Artikel 8 Waarde - Boom

8.1 Bestemmingsomschrijving

De voor 'Waarde - Boom' aangewezen gronden zijn, behalve voor de andere daar voorkomende bestemmingen, mede bestemd voor het behoud, het herstel en/of de ontwikkeling van de levensvatbaarheid en ruimtelijke, monumentale en ecologische betekenis van bomen met dien verstande dat bij de beoordeling van het behoud van de bomen ook rekening wordt gehouden met de gemeentelijke Bomenverordening.

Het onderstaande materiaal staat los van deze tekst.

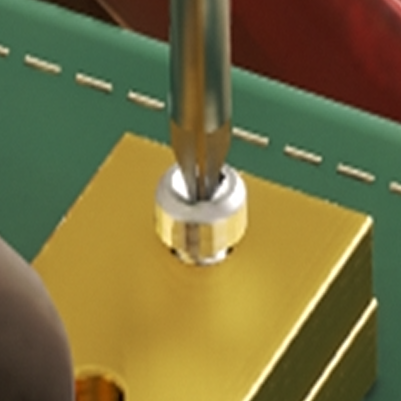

Bestaande gebouwen en bouwwerken zijn binnen de bestemming toegestaan.

8.2 Bouwregels
  • a. Op deze gronden mogen geen gebouwen worden gebouwd, daarop uitgezonderd de herbouw van bestaande gebouwen en bouwwerken.
  • b. Op deze gronden mogen geen bouwwerken, geen gebouwen zijnde, worden gebouwd.
8.3 Omgevingsvergunning voor het uitvoeren van werken, geen bouwwerk zijnde, of van werkzaamheden
  • a. Voor de volgende werken en werkzaamheden is een omgevingsvergunning vereist:
    • 1. het aanbrengen van boven- en ondergrondse transport-, energie- of communicatieleidingen en daarmee verband houdende constructies, installaties en apparatuur;
    • 2. het leggen van drainagebuizen;
    • 3. het aanleggen en verharden van wegen, paden en het aanbrengen van andere oppervlakteverhardingen;
    • 4. het verlagen, afgraven, ophogen of egaliseren van de bodem en/of gronden;
    • 5. het wijzigen van de grondwaterstand door bevloeiing, (bron)bemaling, drainage of op andere wijze;
    • 6. het uitvoeren van heiwerkzaamheden of het op andere wijze indrijven van voorwerpen in de grond.
  • b. Het onder 8.3, sub a vervatte verbod gelden niet voor werken of werkzaamheden:
    • 1. betreffende het normale onderhoud en beheer van de gronden
    • 2. welke op het moment van het van kracht worden van het bestemmingsplan in uitvoering waren;
    • 3. mits het uitvoeren van deze werken en/of werkzaamheden niet de dood of ernstige beschadiging of ontsiering van de boom tot gevolg (kunnen) hebben.
  • c. De onder 8.3, sub a genoemde werken en werkzaamheden zijn slechts toelaatbaar indien wordt aangetoond dat het uitvoeren van de werken en/of werkzaamheden de conditie, levensverwachting, groeiplaats en (beeld)kwaliteit van de boom niet worden aangetast.
  • d. Ten behoeve van het verlenen van de onder a genoemde omgevingsvergunning dient een bomeneffectanalyse te worden uitgevoerd. De vergunning kan alleen worden afgegeven respectievelijk uitgevoerd indien uit de bomeneffectanalyse blijkt dat de bomen, eventueel na het treffen van maatregelen, duurzaam kunnen worden gehandhaafd. Het bevoegd gezag is tevens bevoegd bij het verlenen van de omgevingsvergunning nadere eisen te stellen ten aanzien van de situering, afmetingen en aard van de verhardingen.
8.4 Wijzigingsbevoegdheid

Burgemeester en wethouders kunnen het plan wijzigen in die zin dat de bestemming 'Waarde - Boom' wordt verwijderd, indien:

  • a. de bescherming van de betreffende boom niet langer noodzakelijk is, omdat de boom is verplaatst dan wel niet meer aanwezig is; of
  • b. de levensverwachting van de betreffende monumentale boom door ziekte of door ouderdom minder dan 10 jaar bedraagt; of
  • c. zwaarwegende maatschappelijke belangen dit vergen.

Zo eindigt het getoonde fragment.